Throughout the 19th century, the Mexican Navy distinguished itself by participating in some naval combats to safeguard national sovereignty. During the campaign of harassment of Spanish trade on the coasts of Cuba between 1827 and 1828, it projected its naval power outside its coastlines by combating different Spanish ships. One of the most notable battles was that of Mariel, when the Mexican brig Guerrero faced the frigate Lealtad on February 11, 1828. Later during the conflict with Texas between 1830 and 1845, the victory of the steamers Guadalupe and Moctezuma , as well as the schooner Águila, under the command of Captain Tomás Marín, against a Texan squadron stood out. in the Naval Battle of Campeche on May 16, 1843.
Parallel to the conflict with Texas, in 1838 France invaded Mexico, so Navy troops, under the command of Frigate Captain Blas Godínez Brito, defended San Juan de Ulúa during the bombardment carried out by French warships. Another of the triumphs of the Navy occurred during the context of the War with the United States (1846-1848), when the defensive strategy of Captain Tomás Marín prevented the landing of North American troops in Alvarado in 1846. The following year, Navy Lieutenant Sebastián José Holzinger stood out when he defended the bastion of Santa Bárbara during the North American siege of the city of Veracruz in March 1847.
During the Reform War, some members of the Navy, such as Captain Juan Emilio Foster, defended the liberal principles of the Constitution of 1857 and the government of President Benito Juárez. They also fought the French on several occasions during their second intervention in Mexico.
The Porfiriato represented a significant advance for the National Navy, since several warships were acquired and the Naval Military School was created in the port of Veracruz. The outbreak of the Mexican Revolution brought about one of the first naval combats in the world, in which the ship Tampico and the biplane Sonora of the constitutionalist side participated against the ship Guerrero of the Federal Army. During the second US invasion, the cadets of the Naval Military School, together with the people of Veracruz, defended the port on April 21, 1914, in which Cadet Virgilio Uribe Robles died and days later Lieutenant José Azueta Abad died.

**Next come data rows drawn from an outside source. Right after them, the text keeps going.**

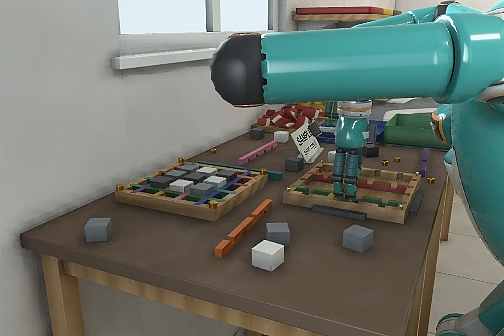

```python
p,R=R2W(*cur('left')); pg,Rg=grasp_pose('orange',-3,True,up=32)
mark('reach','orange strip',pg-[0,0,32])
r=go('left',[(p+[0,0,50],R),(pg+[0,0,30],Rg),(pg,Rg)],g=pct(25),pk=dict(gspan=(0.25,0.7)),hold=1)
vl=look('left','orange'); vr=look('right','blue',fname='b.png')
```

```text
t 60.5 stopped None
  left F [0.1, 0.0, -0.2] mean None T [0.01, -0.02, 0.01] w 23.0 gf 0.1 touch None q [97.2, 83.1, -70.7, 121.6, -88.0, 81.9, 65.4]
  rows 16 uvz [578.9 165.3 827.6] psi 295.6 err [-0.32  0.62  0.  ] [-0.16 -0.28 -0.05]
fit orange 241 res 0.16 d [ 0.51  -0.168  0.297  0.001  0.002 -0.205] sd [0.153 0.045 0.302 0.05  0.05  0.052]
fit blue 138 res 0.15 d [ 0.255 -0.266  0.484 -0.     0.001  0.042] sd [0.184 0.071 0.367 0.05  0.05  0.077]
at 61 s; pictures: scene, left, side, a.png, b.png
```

The ideals of the Mexican Revolution were expressed with the promulgation of the Constitution on February 5, 1917, in which the Navy was nationalized with the reforms to Article 32, where it was stipulated that to belong to the Navy it was necessary to be Mexican. by birth and for the crews of merchant ships would be two thirds of it.
In the context of the Second World War, the Department of the National Navy was given autonomy, separating from the Secretariat of National Defense (previously the Secretariat of War and Navy) in 1939, which gave rise to the creation of the Secretariat of Navy on December 31, 1940, this is how the basis of the current institutional structure began, where the Mexican Navy stands out as an operational component of the Secretariat of the Navy.
The surface and air units, as well as the Marine Infantry, are the pillars of the Mexican Navy that have evolved from 1821 to the present, reaffirming the commitment to use the naval power of the federation for external defense and assist in the internal security of the country at sea, in the air and on land.